YouthSave is a consortium project led by Save the Children in partnership with the Center for Social Development at Washington University in St. Louis (CSD), the New America Foundation (NAF), CGAP (Consultative Group to Assist the Poor), and supported by The MasterCard Foundation. The YouthSave Consortium and its local partners - financial institutions and researchers - are committed to developing, delivering, and testing savings products accessible to low-income youth in Colombia, Ghana, Kenya, and Nepal. Through this project, the Consortium will share lessons and resources on delivering savings services sustainably, while improving the life chances of low-income youth in the developing world.
Rationale for Promoting Youth Savings
A third of the global population today is under the age of 19. With 90 percent of these young people living in developing countries, and 45 percent living on less than two dollars per day, there are more youth than ever who need support, tools, and opportunities to become productive, contributing adults. Giving young people the tools to accumulate savings not only opens up economic opportunities, but also affects their attitudes and behaviors in positive ways. Savings can help young people fund future education or start small businesses. They can also improve young people’s self-esteem and future orientation, which may, in turn, help them make positive choices like staying in school and avoiding health risks. Such choices affect young people’s lives for years to come.

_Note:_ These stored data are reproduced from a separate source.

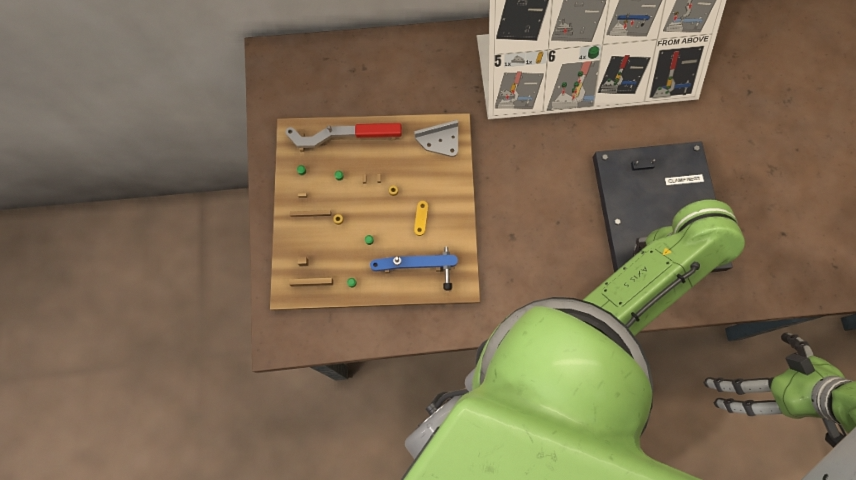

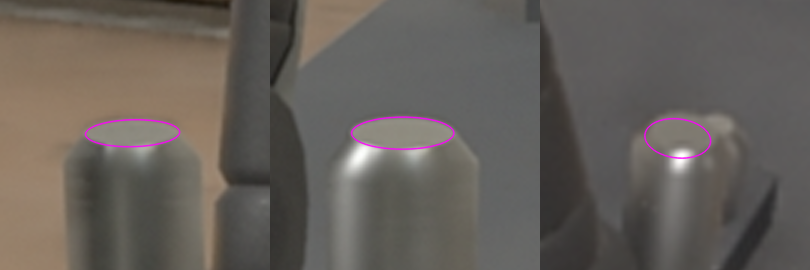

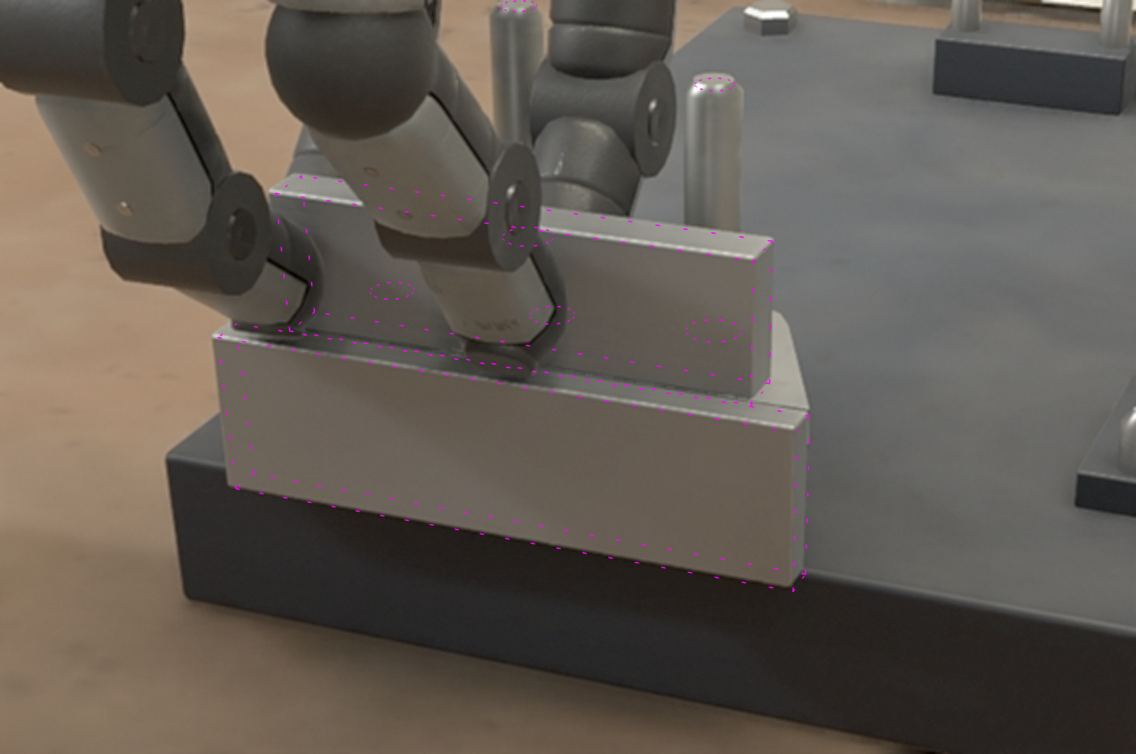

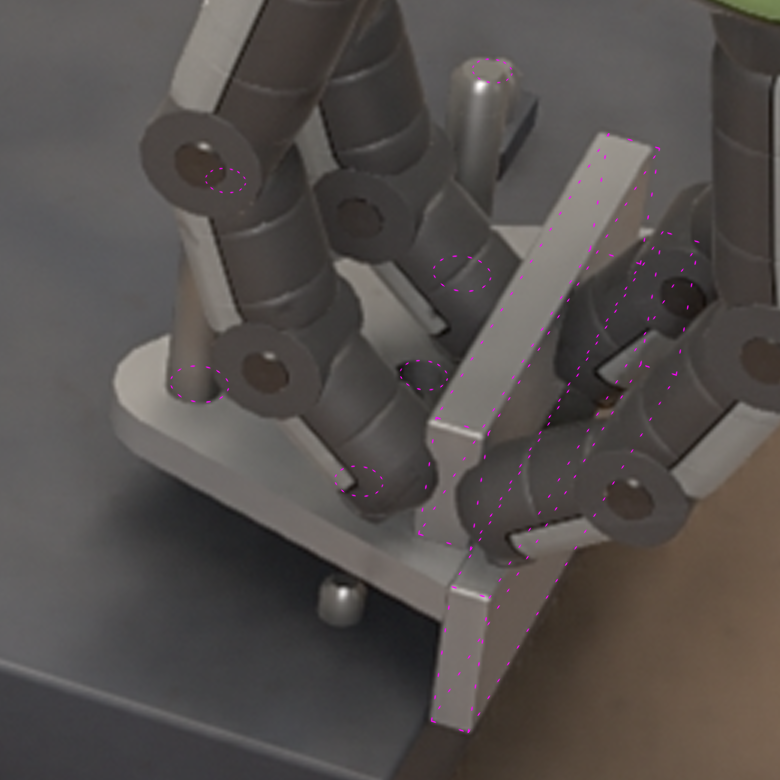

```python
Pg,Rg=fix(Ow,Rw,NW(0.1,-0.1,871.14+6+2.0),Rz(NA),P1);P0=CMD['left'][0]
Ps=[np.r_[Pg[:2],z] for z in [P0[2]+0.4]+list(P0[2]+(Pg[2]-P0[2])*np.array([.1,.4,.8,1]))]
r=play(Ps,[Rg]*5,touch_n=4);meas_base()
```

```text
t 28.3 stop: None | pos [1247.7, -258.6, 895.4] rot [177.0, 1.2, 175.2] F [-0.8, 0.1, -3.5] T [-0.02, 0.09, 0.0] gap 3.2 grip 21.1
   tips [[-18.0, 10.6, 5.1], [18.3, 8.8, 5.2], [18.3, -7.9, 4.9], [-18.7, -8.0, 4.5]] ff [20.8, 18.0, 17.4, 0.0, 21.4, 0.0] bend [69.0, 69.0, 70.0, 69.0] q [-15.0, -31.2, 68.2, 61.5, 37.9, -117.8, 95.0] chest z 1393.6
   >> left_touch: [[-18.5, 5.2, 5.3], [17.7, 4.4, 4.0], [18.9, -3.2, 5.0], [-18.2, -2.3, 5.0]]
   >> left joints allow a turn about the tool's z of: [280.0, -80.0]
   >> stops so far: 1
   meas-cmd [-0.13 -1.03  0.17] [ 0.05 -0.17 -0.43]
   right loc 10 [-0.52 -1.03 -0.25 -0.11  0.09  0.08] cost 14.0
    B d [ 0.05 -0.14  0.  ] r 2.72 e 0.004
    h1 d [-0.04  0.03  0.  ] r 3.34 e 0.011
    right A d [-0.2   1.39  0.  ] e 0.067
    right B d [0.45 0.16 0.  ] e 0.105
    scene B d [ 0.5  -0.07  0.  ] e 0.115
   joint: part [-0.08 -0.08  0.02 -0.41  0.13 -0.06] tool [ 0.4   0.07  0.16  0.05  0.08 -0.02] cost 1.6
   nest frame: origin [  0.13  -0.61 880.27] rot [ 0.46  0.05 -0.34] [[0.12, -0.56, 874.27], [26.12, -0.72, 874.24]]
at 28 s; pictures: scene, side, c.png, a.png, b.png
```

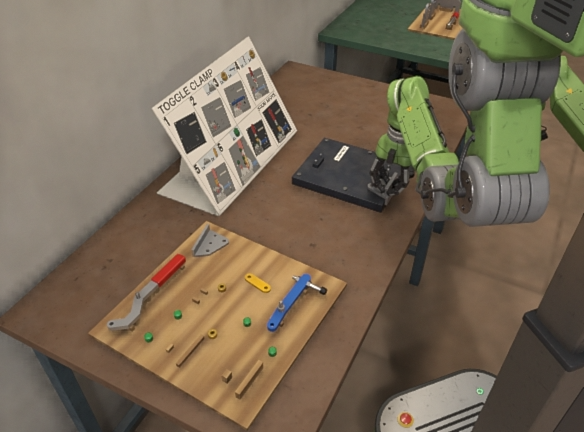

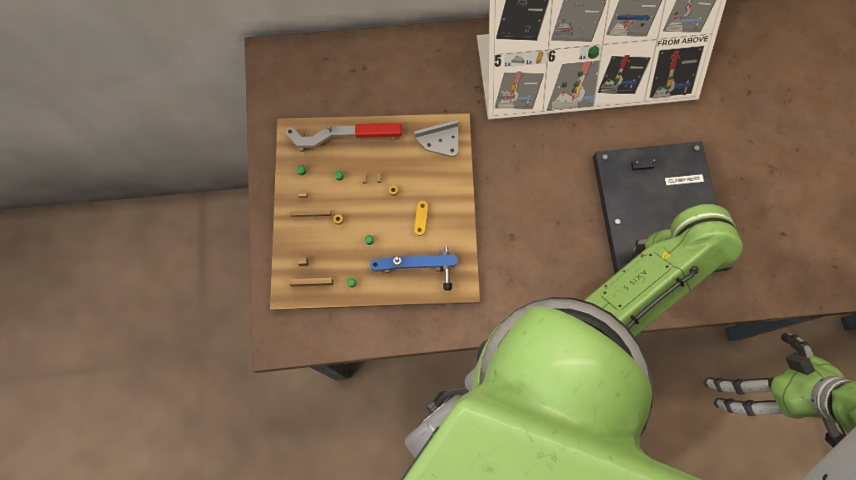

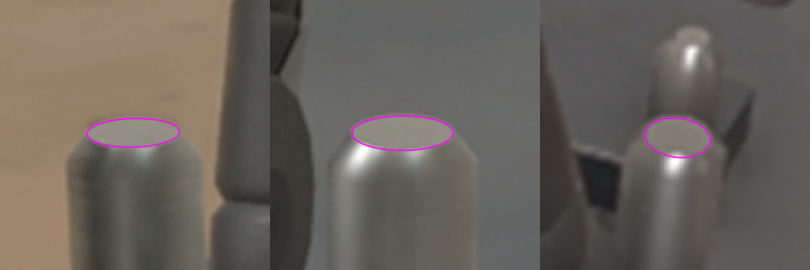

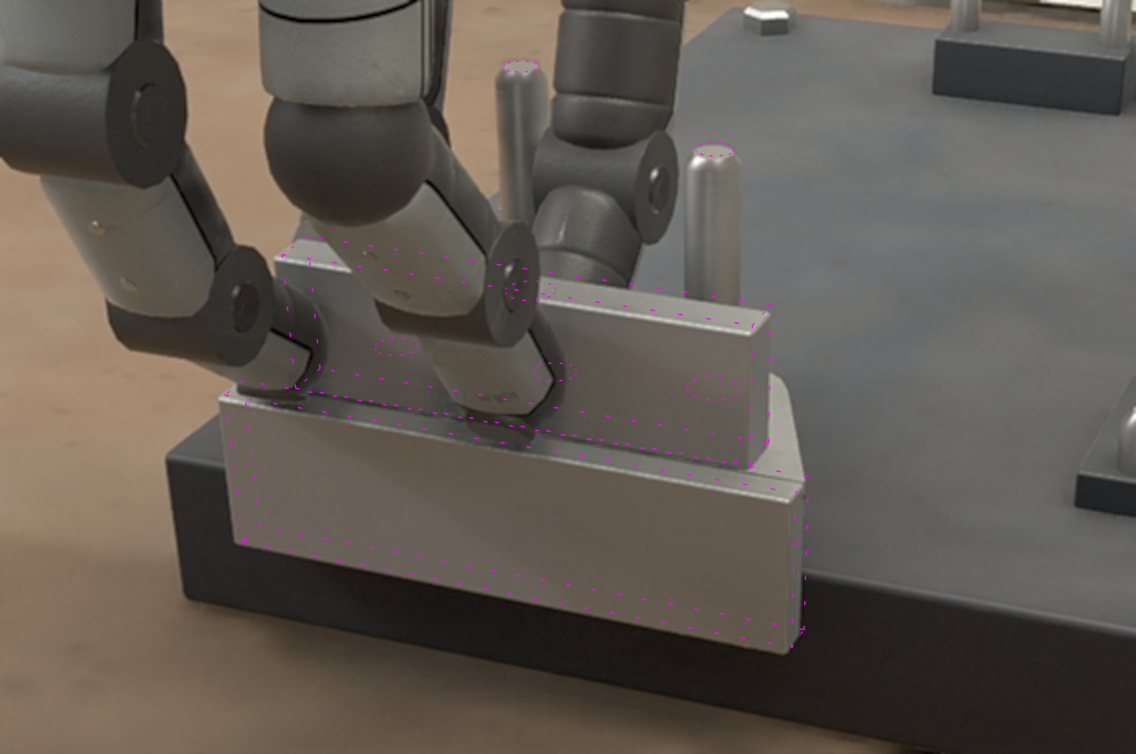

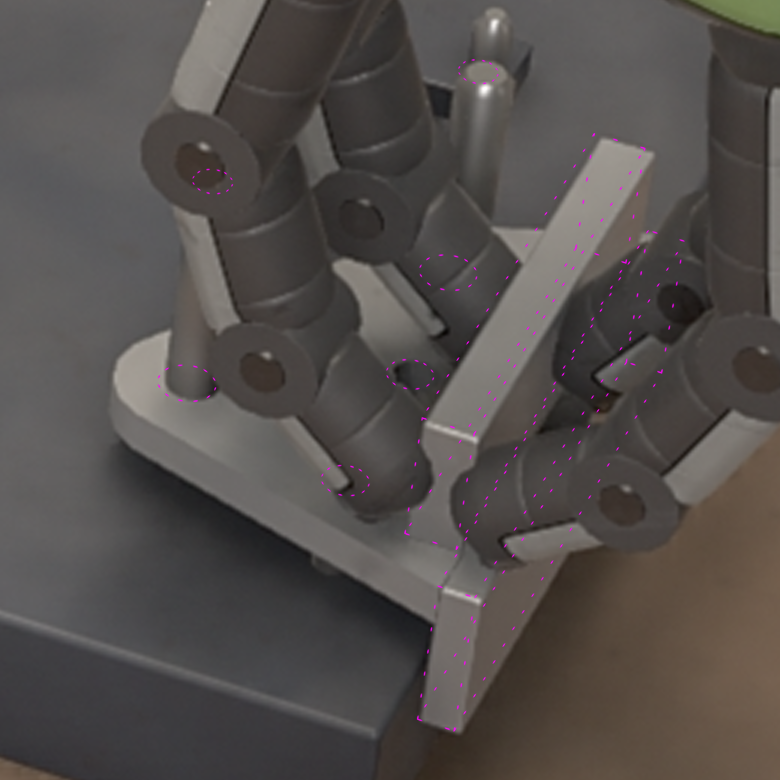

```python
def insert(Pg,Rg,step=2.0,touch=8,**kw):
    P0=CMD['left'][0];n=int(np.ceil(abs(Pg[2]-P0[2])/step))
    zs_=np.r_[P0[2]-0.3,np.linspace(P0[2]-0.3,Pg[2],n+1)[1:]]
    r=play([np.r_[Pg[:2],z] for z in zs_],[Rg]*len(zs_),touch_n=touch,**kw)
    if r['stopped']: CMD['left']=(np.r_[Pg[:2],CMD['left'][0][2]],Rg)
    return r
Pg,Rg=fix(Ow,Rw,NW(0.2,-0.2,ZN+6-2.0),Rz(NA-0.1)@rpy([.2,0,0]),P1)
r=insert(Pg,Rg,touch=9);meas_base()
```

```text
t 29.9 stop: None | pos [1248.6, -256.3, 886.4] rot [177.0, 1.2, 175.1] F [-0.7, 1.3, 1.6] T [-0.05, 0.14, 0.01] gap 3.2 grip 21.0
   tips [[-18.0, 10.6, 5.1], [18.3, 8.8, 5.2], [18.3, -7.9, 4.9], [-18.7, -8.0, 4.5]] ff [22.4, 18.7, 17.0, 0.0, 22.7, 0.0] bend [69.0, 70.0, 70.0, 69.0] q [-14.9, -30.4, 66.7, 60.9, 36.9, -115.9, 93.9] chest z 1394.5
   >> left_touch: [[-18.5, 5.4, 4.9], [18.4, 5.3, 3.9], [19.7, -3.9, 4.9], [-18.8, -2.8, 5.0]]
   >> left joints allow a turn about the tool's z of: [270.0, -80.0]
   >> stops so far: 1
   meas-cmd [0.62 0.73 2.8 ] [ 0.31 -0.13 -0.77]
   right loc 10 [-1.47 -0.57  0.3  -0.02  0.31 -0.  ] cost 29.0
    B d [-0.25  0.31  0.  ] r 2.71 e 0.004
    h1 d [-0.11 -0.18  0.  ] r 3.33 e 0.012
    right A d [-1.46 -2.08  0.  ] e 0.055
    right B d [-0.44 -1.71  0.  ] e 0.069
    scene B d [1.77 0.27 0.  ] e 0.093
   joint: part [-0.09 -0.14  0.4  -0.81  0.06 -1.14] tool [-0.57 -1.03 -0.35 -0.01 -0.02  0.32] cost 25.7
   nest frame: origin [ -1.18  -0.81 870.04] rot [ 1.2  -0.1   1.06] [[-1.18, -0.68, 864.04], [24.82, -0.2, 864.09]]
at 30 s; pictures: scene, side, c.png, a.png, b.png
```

Visit our general resources page to learn more about what practitioners and researchers have uncovered about the developmental effects of savings.
Low-Income Youth Can Save
How can the potential of youth savings be maximized? A growing number of initiatives around the world are showing that even poor and vulnerable youth can accumulate savings and assets – when the right tools and institutions are available. Unfortunately, many financial institutions have not developed cost-effective products and delivery systems to serve low-income youth. There is also a lack of knowledge about youth savings preferences in different markets, and about how best to educate and motivate them to save. Financial institutions – as well as the governments, donors, and NGOs that could assist them in serving this market – need better information on the development and commercial impacts of youth savings.